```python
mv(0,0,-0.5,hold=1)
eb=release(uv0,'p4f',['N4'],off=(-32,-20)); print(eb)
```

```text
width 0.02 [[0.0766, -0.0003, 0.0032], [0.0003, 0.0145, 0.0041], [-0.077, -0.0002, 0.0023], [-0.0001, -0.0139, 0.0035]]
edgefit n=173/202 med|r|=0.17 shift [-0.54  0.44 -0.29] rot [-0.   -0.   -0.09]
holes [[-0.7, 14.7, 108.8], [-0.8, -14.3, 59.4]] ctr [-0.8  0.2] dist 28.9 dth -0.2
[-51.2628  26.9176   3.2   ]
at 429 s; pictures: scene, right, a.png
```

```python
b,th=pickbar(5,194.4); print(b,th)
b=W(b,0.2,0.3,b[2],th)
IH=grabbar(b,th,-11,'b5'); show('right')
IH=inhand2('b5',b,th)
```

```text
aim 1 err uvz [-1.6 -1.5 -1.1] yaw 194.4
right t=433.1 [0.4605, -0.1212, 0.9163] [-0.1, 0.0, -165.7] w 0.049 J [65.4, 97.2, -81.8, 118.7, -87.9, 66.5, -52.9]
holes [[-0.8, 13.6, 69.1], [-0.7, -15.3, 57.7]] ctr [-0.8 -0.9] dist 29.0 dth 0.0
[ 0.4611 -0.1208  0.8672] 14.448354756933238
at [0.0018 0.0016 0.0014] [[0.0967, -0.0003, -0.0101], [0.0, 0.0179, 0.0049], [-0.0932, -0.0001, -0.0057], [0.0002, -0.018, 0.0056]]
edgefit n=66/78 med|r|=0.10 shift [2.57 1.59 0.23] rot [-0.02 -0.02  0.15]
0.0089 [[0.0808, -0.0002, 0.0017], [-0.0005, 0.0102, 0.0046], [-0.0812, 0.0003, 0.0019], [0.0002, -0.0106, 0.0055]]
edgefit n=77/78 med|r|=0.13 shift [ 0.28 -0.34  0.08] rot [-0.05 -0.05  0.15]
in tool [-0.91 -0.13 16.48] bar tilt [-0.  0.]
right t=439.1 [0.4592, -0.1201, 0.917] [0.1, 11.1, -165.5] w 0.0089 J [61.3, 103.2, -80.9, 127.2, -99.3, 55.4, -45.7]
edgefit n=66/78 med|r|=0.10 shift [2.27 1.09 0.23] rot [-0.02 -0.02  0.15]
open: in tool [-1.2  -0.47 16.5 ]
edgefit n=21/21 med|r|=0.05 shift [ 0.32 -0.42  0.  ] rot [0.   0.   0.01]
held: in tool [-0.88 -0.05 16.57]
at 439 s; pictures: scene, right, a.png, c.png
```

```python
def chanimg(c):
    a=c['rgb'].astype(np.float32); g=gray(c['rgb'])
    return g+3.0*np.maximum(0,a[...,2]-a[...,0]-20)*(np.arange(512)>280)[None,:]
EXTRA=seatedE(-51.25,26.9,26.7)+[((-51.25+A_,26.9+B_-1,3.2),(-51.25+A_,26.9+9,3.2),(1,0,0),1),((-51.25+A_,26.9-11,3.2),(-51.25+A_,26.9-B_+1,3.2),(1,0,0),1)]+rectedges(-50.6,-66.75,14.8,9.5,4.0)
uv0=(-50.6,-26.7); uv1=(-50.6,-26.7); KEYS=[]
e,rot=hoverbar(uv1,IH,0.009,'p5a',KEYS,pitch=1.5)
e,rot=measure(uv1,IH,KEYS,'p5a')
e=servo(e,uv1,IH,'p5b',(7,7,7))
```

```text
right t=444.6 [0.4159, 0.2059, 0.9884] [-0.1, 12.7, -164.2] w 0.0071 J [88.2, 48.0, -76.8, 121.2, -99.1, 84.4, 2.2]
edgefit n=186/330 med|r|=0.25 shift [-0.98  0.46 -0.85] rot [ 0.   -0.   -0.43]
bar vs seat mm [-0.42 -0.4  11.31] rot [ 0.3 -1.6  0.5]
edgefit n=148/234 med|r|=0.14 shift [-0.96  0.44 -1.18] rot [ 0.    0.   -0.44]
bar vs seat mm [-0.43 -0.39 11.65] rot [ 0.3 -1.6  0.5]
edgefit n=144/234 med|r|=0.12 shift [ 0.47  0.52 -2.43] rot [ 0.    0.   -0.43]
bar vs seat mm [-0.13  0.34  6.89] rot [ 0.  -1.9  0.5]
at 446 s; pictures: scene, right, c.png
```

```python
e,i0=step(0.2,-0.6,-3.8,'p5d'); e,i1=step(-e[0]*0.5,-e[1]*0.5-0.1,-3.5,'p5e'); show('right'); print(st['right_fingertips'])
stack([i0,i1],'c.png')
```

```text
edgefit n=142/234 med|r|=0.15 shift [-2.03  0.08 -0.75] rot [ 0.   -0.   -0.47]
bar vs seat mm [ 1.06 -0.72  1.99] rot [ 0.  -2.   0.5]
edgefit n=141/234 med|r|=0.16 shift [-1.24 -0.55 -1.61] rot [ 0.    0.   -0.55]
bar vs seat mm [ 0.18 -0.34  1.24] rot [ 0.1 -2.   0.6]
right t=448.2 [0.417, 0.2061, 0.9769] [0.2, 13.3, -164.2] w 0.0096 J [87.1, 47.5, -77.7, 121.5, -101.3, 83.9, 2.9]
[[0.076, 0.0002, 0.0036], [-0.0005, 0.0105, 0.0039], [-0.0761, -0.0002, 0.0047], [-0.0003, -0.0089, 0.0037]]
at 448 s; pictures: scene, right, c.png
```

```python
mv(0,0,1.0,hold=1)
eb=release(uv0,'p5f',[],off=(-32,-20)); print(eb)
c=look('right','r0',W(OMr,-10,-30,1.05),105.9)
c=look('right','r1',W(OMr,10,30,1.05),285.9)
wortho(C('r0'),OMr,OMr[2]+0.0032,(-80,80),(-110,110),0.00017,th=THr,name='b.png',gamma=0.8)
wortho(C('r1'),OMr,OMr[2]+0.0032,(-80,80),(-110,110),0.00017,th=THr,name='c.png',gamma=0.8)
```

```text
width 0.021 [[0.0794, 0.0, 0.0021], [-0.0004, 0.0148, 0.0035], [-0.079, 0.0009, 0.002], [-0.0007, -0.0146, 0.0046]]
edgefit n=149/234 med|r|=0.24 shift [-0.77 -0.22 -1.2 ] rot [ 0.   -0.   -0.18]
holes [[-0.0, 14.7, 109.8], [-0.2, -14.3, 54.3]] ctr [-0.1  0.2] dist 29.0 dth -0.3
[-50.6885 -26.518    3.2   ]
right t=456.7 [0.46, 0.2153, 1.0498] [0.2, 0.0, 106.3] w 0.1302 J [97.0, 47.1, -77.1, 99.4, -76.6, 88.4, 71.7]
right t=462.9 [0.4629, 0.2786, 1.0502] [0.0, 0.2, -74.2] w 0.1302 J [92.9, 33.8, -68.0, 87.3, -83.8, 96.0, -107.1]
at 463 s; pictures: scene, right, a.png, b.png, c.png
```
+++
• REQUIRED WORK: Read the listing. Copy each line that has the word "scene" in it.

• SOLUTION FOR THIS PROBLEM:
at 429 s; pictures: scene, right, a.png
at 439 s; pictures: scene, right, a.png, c.png
at 446 s; pictures: scene, right, c.png
at 448 s; pictures: scene, right, c.png
at 463 s; pictures: scene, right, a.png, b.png, c.png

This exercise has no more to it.